From DW News.
Nasry "Tito" Asfura of the right-wing National Party and Liberal Party contender Salvador Nasralla maintain a "technical tie" in the country’s elections, Honduras’ electoral body said. Asfura, backed by US President Donald Trump, only held a lead of 515 votes over Nasralla, National Electoral Council head Ana Paola Hall posted on her X account. A manual count of the votes will now take place, Hall said. The winner with a simple majority will govern the Central American country from 2026 to 2030. Earlier, Trump intervened in the close presidential race by threatening to cut aid to the country if his favored candidate, Asfura, is not successful. Trump also announced that he would pardon a former President Juan Orlando Hernandez.
Who are the candidates for the next president of Honduras?
Honduras could be the next country in Latin America, after Argentina and Bolivia, to lurch to the right after years of leftist rule. Polls show three candidates neck-and-neck in the race to succeed leftist President Xiomara Castro, whose husband, Manuel Zelaya, also led the country before being toppled in a 2009 coup. Trump-backed Asfura, 60-year-old lawyer Rixi Moncada from the ruling Libre party, and 72-year-old TV host Salvador Nasralla of the Liberal Party are the leading candidates to become the next president of Honduras.
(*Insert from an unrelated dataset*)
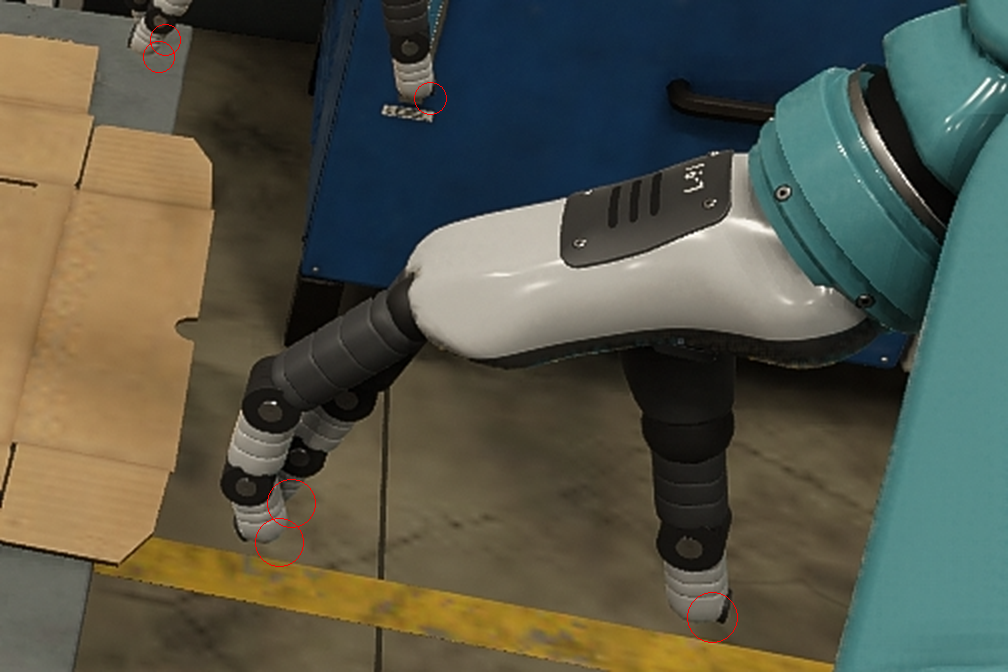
Trump has conditioned continued financial support for one of Latin America’s poorest countries on Asfura, the 67-year-old former mayor of Honduras’ capital Tegucigalpa, winning. "If he (Asfura) doesn’t win, the United States will not be throwing good money after bad," he posted on Friday on his Truth Social platform, echoing threats he made in support of Argentine President Javier Milei’s party in recent midterms. Trump also announced on Friday he planned to pardon former Honduran President Hernandez, of the National Party, who is serving a 45-year prison sentence in the United States for cocaine trafficking and other charges. The elections, in which the 128 members of Congress, hundreds of mayors, and thousands of other public officials will also be elected, are taking place in a polarized climate, with the three top candidates accusing each other of fraud. Moncada has even suggested she will not recognize the official results.